Elijah’s circumstances have become too much for him to bear in Chapter 19. Maybe you can relate? Is there a time in your life when the weight of the world was overpowering you? When you felt you could not go on? Maybe you are in one of those times right now. I’ve been there. There are times in our lives when hope seems to fade, the odds are stacked against us and going onward just seems irrelevant.
It is in these times that I find myself being drawn closer to God. It is the lowest of circumstances that force me to turn back to God for protection, guidance, hope ... anything I can grab ahold of in the storm. And often, it is a need for restoration brought on by me allowing life to slowly distance me from God when times are “good.”
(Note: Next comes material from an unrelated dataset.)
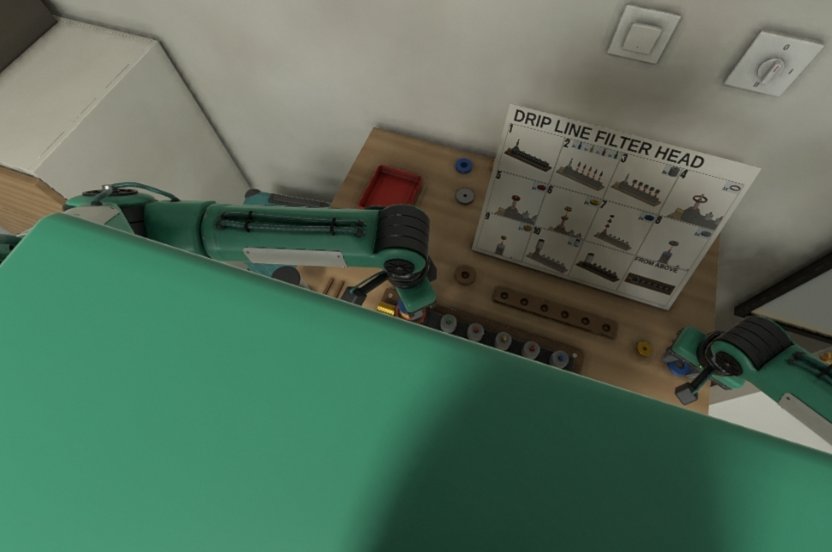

Elijah is in that low point. The circumstances of his life have become too much to bear and, in his desperation, he asks God to take his life, he cannot go on any longer. God instead feeds him and sustains him and sends him on. Forty days later he reaches the mountain of God. It is here that the Lord will give Elijah a revelation.
When the Lord passes by, it tells us in verses 11 and 12 that there was wind that tore the mountains apart, then an earthquake, then even a fire, “but the Lord was not in the wind,” the earthquake or the fire. The Lord comes after these great and powerful events as only a gentle whisper.
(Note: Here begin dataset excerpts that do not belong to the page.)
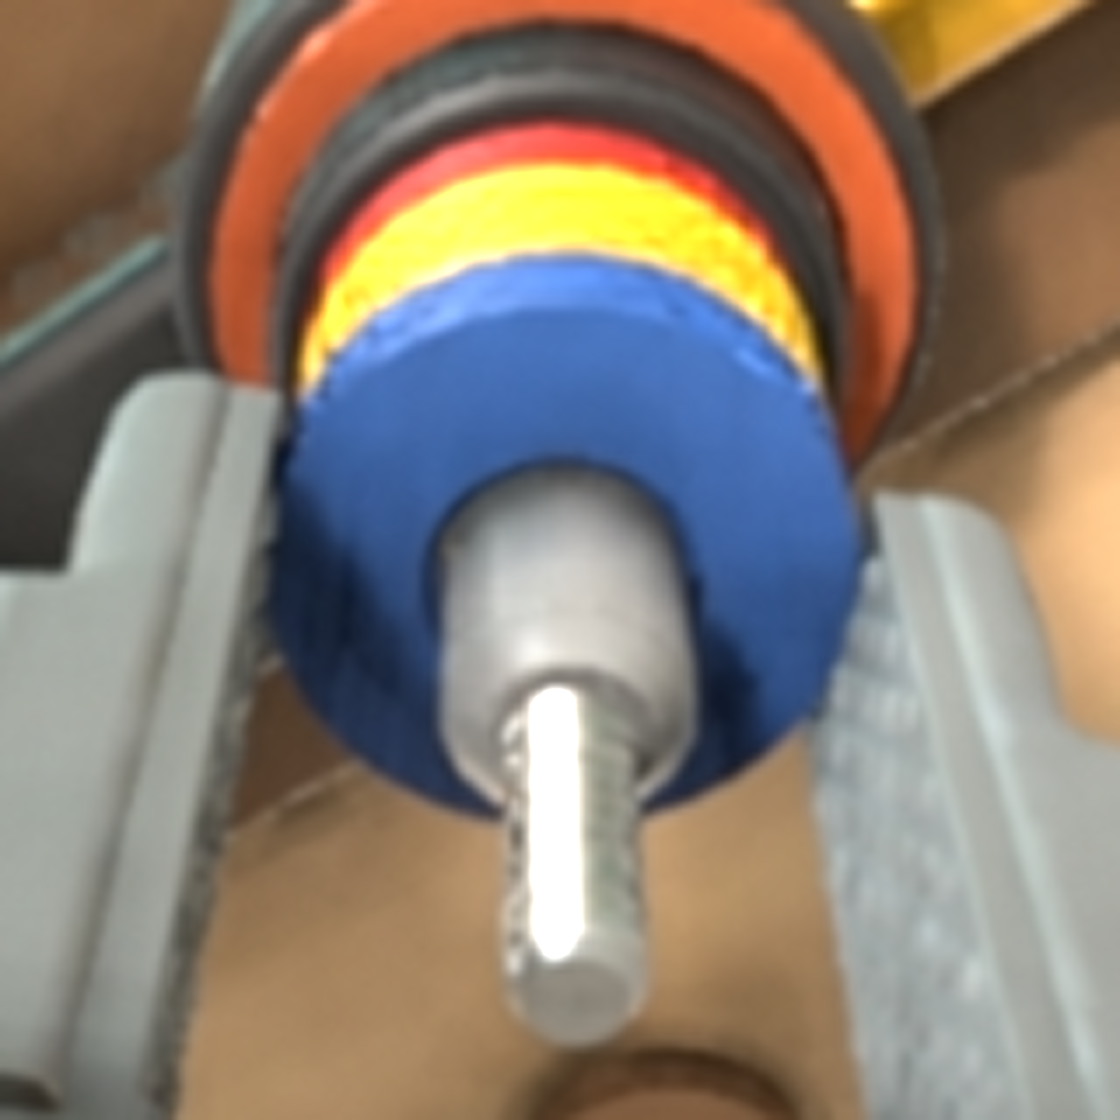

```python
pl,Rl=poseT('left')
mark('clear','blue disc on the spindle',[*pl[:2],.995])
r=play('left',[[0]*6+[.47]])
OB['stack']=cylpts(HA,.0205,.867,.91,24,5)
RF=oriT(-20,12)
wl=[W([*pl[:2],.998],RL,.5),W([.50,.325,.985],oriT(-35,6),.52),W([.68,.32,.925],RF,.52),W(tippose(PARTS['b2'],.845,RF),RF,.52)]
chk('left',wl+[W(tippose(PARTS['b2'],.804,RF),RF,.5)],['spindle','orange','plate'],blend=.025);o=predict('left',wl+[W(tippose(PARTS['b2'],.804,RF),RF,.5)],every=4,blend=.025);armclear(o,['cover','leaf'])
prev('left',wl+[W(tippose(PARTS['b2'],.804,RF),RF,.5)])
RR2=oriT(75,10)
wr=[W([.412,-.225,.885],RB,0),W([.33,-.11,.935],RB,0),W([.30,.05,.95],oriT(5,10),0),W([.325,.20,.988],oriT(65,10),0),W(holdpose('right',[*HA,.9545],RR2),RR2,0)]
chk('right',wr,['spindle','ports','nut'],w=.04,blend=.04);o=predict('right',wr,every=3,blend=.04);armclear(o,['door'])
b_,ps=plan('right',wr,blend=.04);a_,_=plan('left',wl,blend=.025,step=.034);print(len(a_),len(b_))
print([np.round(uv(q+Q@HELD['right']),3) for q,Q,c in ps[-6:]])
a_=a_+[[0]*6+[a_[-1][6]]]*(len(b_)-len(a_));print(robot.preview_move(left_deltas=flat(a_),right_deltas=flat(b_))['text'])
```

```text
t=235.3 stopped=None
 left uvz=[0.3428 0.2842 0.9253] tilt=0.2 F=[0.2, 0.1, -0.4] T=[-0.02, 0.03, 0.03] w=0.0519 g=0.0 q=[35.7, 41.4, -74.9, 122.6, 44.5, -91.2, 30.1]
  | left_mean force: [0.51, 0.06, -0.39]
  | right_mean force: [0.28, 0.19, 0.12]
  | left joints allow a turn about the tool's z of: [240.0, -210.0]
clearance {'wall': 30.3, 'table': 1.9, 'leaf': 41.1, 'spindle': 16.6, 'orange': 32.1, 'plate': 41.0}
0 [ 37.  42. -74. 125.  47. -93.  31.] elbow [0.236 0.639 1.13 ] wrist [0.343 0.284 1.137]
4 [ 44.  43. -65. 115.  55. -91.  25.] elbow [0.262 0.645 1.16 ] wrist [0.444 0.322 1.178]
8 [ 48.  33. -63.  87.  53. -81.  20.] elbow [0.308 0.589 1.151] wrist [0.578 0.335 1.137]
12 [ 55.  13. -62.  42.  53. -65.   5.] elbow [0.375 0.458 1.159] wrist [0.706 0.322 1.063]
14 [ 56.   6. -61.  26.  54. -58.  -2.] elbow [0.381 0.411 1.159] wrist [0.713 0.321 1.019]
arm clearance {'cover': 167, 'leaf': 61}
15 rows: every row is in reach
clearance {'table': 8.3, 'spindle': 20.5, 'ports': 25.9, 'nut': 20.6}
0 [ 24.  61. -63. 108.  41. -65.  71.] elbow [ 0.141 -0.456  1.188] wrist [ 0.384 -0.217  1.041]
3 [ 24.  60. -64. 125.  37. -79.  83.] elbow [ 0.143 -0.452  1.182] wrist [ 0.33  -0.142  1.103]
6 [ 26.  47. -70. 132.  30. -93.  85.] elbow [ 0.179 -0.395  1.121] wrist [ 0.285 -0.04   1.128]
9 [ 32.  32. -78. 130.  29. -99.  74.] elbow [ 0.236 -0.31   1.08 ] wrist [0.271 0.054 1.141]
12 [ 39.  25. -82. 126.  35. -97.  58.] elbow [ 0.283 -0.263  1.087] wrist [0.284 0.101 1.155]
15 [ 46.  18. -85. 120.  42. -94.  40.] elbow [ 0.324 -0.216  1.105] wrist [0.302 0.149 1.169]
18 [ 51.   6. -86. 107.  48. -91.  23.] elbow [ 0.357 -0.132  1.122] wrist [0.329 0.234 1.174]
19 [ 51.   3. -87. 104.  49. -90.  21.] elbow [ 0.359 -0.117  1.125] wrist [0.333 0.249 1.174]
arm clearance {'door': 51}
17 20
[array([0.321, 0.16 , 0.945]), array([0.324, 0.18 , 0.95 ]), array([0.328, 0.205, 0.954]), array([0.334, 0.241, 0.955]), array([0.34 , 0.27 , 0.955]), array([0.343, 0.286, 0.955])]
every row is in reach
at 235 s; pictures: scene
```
We look for God in the powerful but must remember that the same God who brings fire from heaven in Chapter 18 can also come in the least powerful way, as only a whisper. Elijah comes away with a renewed spirit, ready to go on despite his circumstances (the same ones that brought him to requesting death) being unchanged.
What are you doing here? In your current circumstance, how did you get here?
Our all-powerful God can come as a whisper. Are we listening?